What do you think, @DanielPiker? Anything @ForestOwl could add to make the snapping snappier?

Revisit the above example! It does snapping with a falloff.
Oh yeah, you forgot to internalise your data.

1 Like

I want to make it snappy like when they are not above each other they or precisely next to each other as in my last given file; that they snap to each other even to each other’s mesh faces.

I was not able to make that. Is that possible you think?

Sorry, I see, I forget to internalise the geos.
problem using magnet snap kangaroo 01.gh (17.6 KB)

Isn’t this doable with the Python script?

I thought Kangaroo can do it too, and if so, I can see how to do it with python with it.

How exactly should it be? Can you be more precise?

I am sorry. So, what I mean is:
When a mesh is partly above or underneath another mesh I want that those parts of both meshes attract to each other like two pieces of paper partly connect to each other like with glue; after that I can smooth it or relax the mesh.

I can do it with measuring the distance, divide it by half to not let them go through each other; but thought maybe it is faster with Kangeroo.

I can also python it but wanted to know if it is possible with kangaroo.

I am trying to move the mesh points only along the z-axis.

OK, so let’s say you look at this one mesh at a time. For each mesh, (1) you first have to find which of the other meshes are close enough to potentially snap to.
Then you have to (2) identify the overlapping vertices (or faces) for each mesh and its closest mesh neighbours.
Now, you have two choices, depending on what you want: (3a) either each overlapping vertex from the current mesh produces a vector to the closest overlapping vertex of the closest mesh, (3b) or the vector can simply point to the closest point on the other mesh (not a vertex).
The vectors can then be used to (4) move each overlapping vertex of your current mesh by half its length in the vector direction. The same can be done for the concerned, overlapping vertices of the other mesh, but in the reverse direction.
Finally, (5) you can rebuild your mesh, and if you haven’t messed up your initial vertex order during the vertex moving step, you should be able to use the initial faces.

On thing to think about is how to threat the boundary zone that gets stretched by moving the vertices.
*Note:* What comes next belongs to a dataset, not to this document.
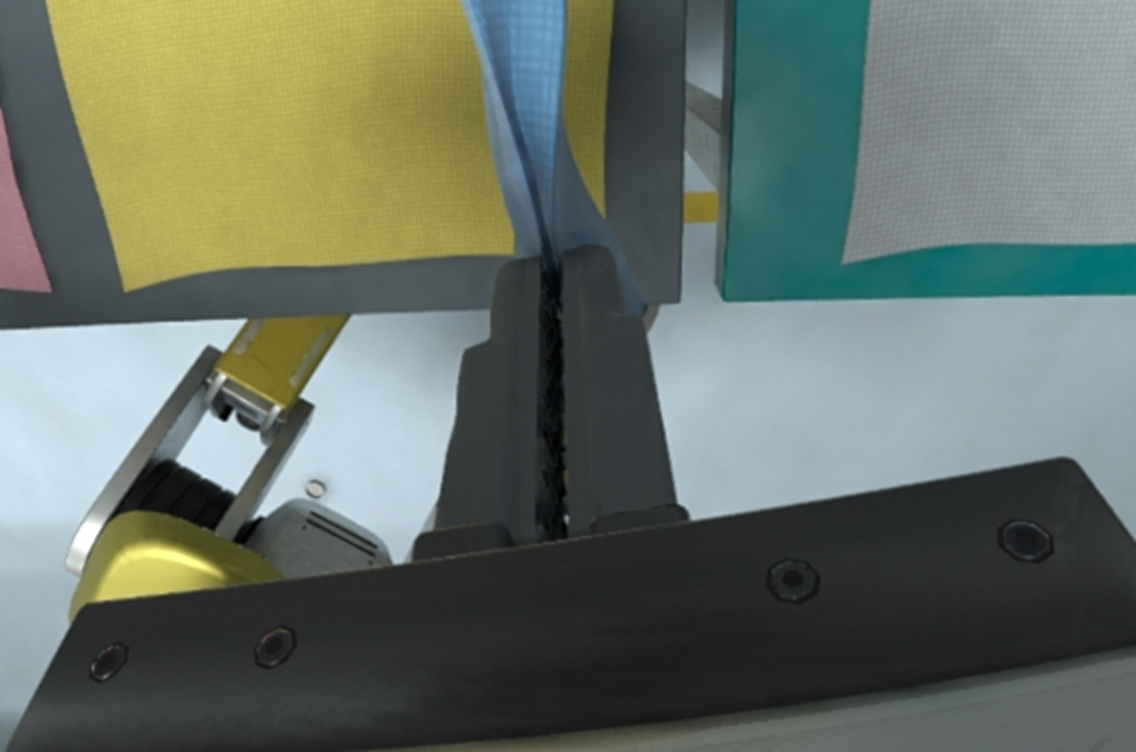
Maybe you want to introduce some more rules here, to get a smoother transition or keep a cleaner mesh topography here.

Could be, but you would probably have less control. And compiling the specific goals for the solver could be quite complicated, i guess.
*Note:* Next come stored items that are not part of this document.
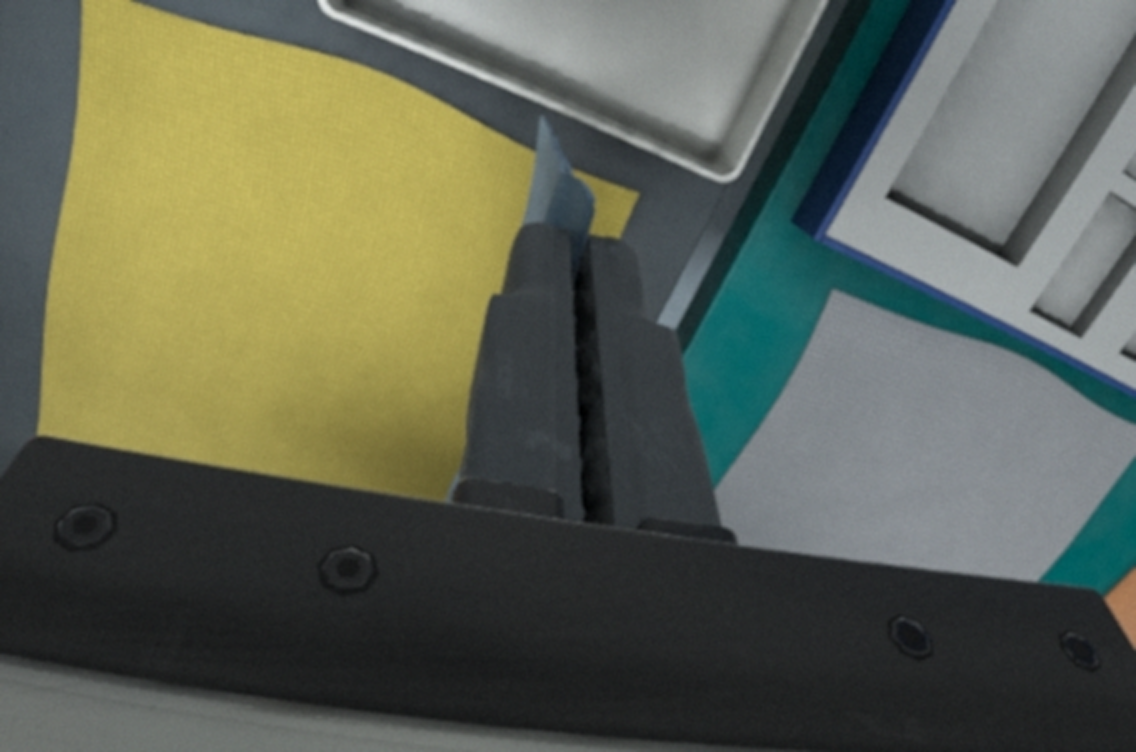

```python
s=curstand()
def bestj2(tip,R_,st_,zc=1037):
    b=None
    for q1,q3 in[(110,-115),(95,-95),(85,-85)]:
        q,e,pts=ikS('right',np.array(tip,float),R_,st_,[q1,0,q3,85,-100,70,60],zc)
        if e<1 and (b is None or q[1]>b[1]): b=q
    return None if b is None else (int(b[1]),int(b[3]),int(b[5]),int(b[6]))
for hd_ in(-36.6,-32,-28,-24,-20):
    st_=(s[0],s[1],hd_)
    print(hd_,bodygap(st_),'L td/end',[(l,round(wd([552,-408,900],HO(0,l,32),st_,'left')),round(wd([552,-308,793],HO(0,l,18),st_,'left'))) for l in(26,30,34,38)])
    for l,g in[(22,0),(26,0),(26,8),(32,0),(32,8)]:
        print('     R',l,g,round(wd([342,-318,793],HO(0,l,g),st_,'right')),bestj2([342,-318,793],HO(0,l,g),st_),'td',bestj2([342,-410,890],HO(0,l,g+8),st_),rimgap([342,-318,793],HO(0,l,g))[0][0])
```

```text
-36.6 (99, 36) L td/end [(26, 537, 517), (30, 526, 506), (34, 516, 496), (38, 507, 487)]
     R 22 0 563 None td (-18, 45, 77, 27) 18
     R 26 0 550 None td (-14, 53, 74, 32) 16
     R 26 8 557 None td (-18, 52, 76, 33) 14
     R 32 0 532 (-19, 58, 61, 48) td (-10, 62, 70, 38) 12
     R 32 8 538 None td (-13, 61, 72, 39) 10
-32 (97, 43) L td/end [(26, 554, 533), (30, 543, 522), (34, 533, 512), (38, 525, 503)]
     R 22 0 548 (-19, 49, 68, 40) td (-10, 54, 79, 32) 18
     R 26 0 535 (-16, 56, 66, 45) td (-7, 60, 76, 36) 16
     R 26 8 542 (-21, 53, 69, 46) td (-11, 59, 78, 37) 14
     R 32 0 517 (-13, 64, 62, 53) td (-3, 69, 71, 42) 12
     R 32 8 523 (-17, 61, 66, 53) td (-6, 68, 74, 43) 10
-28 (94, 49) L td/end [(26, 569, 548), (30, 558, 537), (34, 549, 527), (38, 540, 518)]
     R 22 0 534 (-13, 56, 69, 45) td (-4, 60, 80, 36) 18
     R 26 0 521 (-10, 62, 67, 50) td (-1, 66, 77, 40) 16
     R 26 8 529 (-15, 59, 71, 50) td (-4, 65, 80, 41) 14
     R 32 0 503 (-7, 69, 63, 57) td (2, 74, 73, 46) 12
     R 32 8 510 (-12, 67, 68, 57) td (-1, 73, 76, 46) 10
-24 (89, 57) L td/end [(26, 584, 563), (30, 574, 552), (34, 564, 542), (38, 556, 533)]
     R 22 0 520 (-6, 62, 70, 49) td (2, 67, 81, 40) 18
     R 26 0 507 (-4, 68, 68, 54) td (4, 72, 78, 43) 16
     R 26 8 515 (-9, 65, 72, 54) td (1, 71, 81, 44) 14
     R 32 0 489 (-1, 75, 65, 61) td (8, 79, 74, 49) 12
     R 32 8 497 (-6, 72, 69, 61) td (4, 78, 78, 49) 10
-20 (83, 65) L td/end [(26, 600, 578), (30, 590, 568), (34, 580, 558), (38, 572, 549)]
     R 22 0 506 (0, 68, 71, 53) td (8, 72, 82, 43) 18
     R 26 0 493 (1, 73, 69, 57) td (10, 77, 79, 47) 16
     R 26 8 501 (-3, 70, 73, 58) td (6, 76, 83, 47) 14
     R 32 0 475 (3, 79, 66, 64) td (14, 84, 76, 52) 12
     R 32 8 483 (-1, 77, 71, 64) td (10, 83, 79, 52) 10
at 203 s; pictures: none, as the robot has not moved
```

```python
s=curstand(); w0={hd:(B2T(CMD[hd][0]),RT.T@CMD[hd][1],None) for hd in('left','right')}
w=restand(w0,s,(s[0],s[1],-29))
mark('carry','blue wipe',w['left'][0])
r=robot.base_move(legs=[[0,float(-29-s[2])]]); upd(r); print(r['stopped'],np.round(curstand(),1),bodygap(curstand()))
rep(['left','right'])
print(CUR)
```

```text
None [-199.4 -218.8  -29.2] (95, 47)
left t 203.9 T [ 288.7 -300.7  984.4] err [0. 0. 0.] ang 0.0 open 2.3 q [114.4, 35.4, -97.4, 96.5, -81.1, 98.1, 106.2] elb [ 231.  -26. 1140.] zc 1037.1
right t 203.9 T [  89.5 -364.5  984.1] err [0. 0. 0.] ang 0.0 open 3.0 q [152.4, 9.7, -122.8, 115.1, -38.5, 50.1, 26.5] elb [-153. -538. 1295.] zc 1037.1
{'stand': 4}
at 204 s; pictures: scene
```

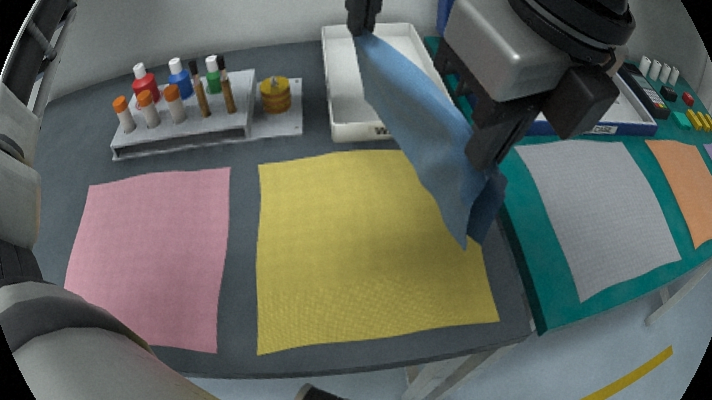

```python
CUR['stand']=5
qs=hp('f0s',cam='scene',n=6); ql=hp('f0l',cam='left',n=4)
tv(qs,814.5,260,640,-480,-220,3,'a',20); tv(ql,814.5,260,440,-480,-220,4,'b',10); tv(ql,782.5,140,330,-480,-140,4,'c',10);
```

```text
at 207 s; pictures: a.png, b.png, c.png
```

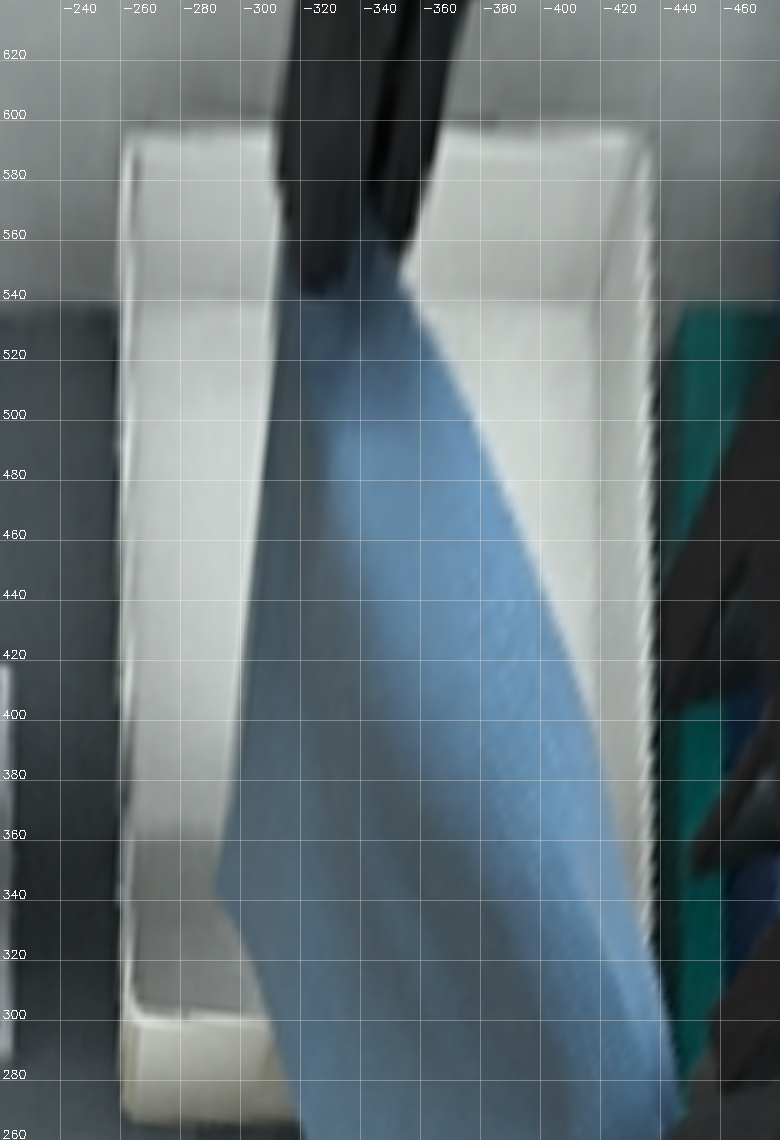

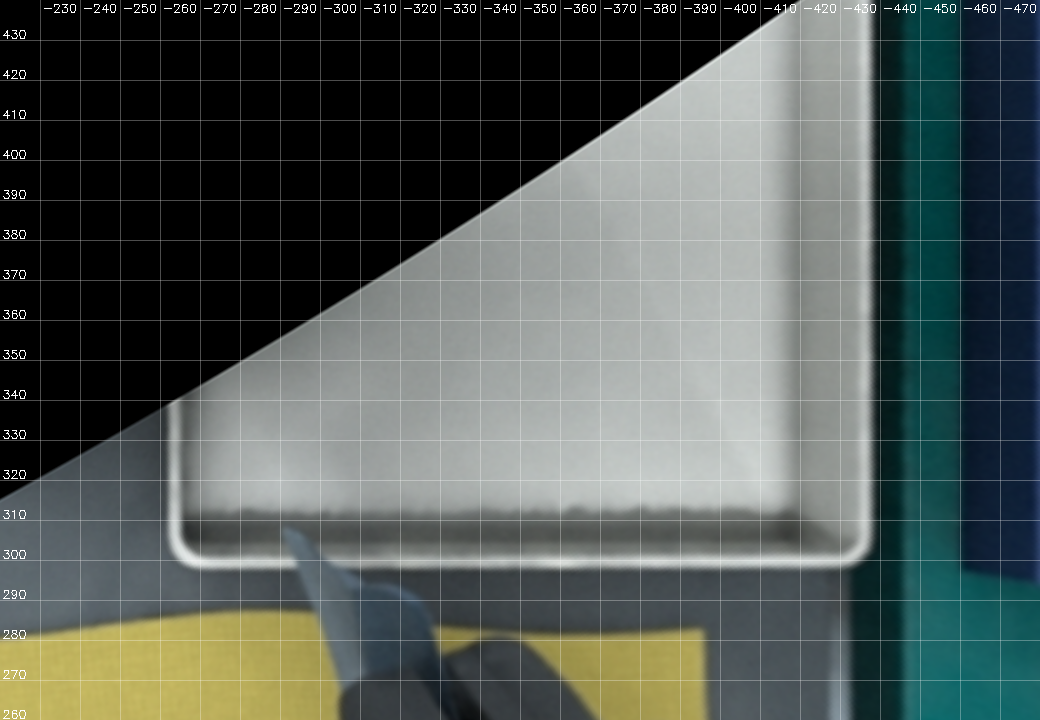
Maybe somebody else could have a look at this, @DanielPiker, @AndersDeleuran, @HS_Kim, @Michael_Pryor, @corellaman, and everybody else. I’m not a Kangaroo expert myself!

1 Like

found a minute to ‘flex a muscle’ @ForestOwl

another try here, where instead of snapping I use Daniel’s ‘pull to surface’ example - I figure using all meshes would require more maneuvers or would make it slower so I used two meshes only

mesh_kiss_rev.gh (62.4 KB)

could definitely be improved…

Hope all is good

1 Like

Wow, you managed to create something similar to my above Python script with Kangaroo! Very cool, however I think that the primary goal was to mutually attract two or more close meshes. I guess introducing surfaces would make it much more complex and heavy.
Nonetheless, thanks for sharing! What do you think, @ForestOwl?

1 Like

Sorry for asking my simple questions.

I was using Kangeroo and found something similar but wanted a different result. With your example I can do something with vertextneighbors to make it more smooth but I am not able to stretch it like an actual sheet by which:
the part of the mesh to the mesh above is completely attached to the mesh above;
while smoothing the mesh preventing rough angles in the sheet;
and allowing some point to lift with when the angles become to rough;
with limiting the movement to half in order the let the mesh above attach in a similar way halfway to the mesh below.

If this was a fictional world based on the SpongeBob city Bikini Bottom, a city which every adult probably associate with topless models, I do not aim for being a Patrick Star character.
Although I associate this character’s last name with something very cool, no, I try to work very hard.